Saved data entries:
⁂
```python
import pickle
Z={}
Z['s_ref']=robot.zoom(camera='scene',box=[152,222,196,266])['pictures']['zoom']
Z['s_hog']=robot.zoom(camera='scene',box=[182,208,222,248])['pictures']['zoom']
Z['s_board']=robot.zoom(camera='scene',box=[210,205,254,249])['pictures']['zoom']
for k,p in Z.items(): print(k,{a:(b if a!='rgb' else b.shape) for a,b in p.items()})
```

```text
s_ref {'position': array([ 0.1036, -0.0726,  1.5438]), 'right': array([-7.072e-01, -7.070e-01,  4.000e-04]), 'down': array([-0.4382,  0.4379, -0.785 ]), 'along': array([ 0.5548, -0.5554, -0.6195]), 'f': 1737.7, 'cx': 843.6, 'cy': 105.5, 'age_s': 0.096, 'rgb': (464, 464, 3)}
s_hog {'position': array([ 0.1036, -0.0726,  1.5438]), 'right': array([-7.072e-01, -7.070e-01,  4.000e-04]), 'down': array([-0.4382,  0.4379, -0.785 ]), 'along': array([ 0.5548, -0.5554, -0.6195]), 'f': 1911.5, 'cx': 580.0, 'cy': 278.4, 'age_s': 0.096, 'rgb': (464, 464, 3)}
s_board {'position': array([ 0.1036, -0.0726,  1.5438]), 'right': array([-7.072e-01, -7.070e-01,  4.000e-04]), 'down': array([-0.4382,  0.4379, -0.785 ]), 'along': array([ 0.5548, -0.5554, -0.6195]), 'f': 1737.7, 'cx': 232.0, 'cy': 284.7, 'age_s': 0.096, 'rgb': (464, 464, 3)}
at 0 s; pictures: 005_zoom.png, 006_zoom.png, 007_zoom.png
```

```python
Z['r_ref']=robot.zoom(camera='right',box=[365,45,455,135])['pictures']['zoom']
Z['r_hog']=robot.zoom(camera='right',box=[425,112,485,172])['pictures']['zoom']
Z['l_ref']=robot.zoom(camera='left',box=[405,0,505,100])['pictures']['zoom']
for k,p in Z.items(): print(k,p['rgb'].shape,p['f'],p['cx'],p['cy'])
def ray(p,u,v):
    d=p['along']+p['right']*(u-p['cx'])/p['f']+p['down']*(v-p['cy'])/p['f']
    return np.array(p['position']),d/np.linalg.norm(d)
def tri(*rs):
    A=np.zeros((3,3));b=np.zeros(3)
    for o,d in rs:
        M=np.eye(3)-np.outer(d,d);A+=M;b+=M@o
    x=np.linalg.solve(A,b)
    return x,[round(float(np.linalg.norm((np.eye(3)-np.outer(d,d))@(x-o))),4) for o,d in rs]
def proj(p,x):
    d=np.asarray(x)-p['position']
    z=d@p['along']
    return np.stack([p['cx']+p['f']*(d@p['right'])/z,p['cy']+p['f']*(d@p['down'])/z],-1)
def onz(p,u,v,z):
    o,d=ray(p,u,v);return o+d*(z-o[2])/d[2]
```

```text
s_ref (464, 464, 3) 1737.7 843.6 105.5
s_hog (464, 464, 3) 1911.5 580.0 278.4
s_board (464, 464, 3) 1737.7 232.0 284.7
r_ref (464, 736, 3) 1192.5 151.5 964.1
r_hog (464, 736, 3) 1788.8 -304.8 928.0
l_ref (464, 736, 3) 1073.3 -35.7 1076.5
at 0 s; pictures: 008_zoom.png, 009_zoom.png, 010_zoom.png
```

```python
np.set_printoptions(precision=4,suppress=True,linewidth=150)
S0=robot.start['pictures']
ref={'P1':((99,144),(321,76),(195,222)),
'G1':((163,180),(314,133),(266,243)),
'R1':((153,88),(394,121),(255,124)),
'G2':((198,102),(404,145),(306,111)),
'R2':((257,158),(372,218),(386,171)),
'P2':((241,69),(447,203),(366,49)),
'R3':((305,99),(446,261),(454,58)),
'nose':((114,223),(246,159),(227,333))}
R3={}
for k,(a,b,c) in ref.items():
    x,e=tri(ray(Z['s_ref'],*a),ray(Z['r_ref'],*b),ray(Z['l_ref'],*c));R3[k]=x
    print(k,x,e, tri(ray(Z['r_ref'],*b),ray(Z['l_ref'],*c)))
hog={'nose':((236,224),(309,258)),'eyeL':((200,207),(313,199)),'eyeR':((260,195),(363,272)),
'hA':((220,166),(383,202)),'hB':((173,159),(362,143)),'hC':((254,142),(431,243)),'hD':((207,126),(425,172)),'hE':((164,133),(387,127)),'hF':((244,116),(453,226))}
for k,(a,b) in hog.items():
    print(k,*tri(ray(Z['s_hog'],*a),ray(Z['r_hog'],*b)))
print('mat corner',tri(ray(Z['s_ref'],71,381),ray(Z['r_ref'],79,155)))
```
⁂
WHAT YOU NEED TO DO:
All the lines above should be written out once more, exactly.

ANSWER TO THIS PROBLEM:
```python
import pickle
Z={}
Z['s_ref']=robot.zoom(camera='scene',box=[152,222,196,266])['pictures']['zoom']
Z['s_hog']=robot.zoom(camera='scene',box=[182,208,222,248])['pictures']['zoom']
Z['s_board']=robot.zoom(camera='scene',box=[210,205,254,249])['pictures']['zoom']
for k,p in Z.items(): print(k,{a:(b if a!='rgb' else b.shape) for a,b in p.items()})
```

```text
s_ref {'position': array([ 0.1036, -0.0726,  1.5438]), 'right': array([-7.072e-01, -7.070e-01,  4.000e-04]), 'down': array([-0.4382,  0.4379, -0.785 ]), 'along': array([ 0.5548, -0.5554, -0.6195]), 'f': 1737.7, 'cx': 843.6, 'cy': 105.5, 'age_s': 0.096, 'rgb': (464, 464, 3)}
s_hog {'position': array([ 0.1036, -0.0726,  1.5438]), 'right': array([-7.072e-01, -7.070e-01,  4.000e-04]), 'down': array([-0.4382,  0.4379, -0.785 ]), 'along': array([ 0.5548, -0.5554, -0.6195]), 'f': 1911.5, 'cx': 580.0, 'cy': 278.4, 'age_s': 0.096, 'rgb': (464, 464, 3)}
s_board {'position': array([ 0.1036, -0.0726,  1.5438]), 'right': array([-7.072e-01, -7.070e-01,  4.000e-04]), 'down': array([-0.4382,  0.4379, -0.785 ]), 'along': array([ 0.5548, -0.5554, -0.6195]), 'f': 1737.7, 'cx': 232.0, 'cy': 284.7, 'age_s': 0.096, 'rgb': (464, 464, 3)}
at 0 s; pictures: 005_zoom.png, 006_zoom.png, 007_zoom.png
```

```python
Z['r_ref']=robot.zoom(camera='right',box=[365,45,455,135])['pictures']['zoom']
Z['r_hog']=robot.zoom(camera='right',box=[425,112,485,172])['pictures']['zoom']
Z['l_ref']=robot.zoom(camera='left',box=[405,0,505,100])['pictures']['zoom']
for k,p in Z.items(): print(k,p['rgb'].shape,p['f'],p['cx'],p['cy'])
def ray(p,u,v):
    d=p['along']+p['right']*(u-p['cx'])/p['f']+p['down']*(v-p['cy'])/p['f']
    return np.array(p['position']),d/np.linalg.norm(d)
def tri(*rs):
    A=np.zeros((3,3));b=np.zeros(3)
    for o,d in rs:
        M=np.eye(3)-np.outer(d,d);A+=M;b+=M@o
    x=np.linalg.solve(A,b)
    return x,[round(float(np.linalg.norm((np.eye(3)-np.outer(d,d))@(x-o))),4) for o,d in rs]
def proj(p,x):
    d=np.asarray(x)-p['position']
    z=d@p['along']
    return np.stack([p['cx']+p['f']*(d@p['right'])/z,p['cy']+p['f']*(d@p['down'])/z],-1)
def onz(p,u,v,z):
    o,d=ray(p,u,v);return o+d*(z-o[2])/d[2]
```

```text
s_ref (464, 464, 3) 1737.7 843.6 105.5
s_hog (464, 464, 3) 1911.5 580.0 278.4
s_board (464, 464, 3) 1737.7 232.0 284.7
r_ref (464, 736, 3) 1192.5 151.5 964.1
r_hog (464, 736, 3) 1788.8 -304.8 928.0
l_ref (464, 736, 3) 1073.3 -35.7 1076.5
at 0 s; pictures: 008_zoom.png, 009_zoom.png, 010_zoom.png
```

```python
np.set_printoptions(precision=4,suppress=True,linewidth=150)
S0=robot.start['pictures']
ref={'P1':((99,144),(321,76),(195,222)),
'G1':((163,180),(314,133),(266,243)),
'R1':((153,88),(394,121),(255,124)),
'G2':((198,102),(404,145),(306,111)),
'R2':((257,158),(372,218),(386,171)),
'P2':((241,69),(447,203),(366,49)),
'R3':((305,99),(446,261),(454,58)),
'nose':((114,223),(246,159),(227,333))}
R3={}
for k,(a,b,c) in ref.items():
    x,e=tri(ray(Z['s_ref'],*a),ray(Z['r_ref'],*b),ray(Z['l_ref'],*c));R3[k]=x
    print(k,x,e, tri(ray(Z['r_ref'],*b),ray(Z['l_ref'],*c)))
hog={'nose':((236,224),(309,258)),'eyeL':((200,207),(313,199)),'eyeR':((260,195),(363,272)),
'hA':((220,166),(383,202)),'hB':((173,159),(362,143)),'hC':((254,142),(431,243)),'hD':((207,126),(425,172)),'hE':((164,133),(387,127)),'hF':((244,116),(453,226))}
for k,(a,b) in hog.items():
    print(k,*tri(ray(Z['s_hog'],*a),ray(Z['r_hog'],*b)))
print('mat corner',tri(ray(Z['s_ref'],71,381),ray(Z['r_ref'],79,155)))
```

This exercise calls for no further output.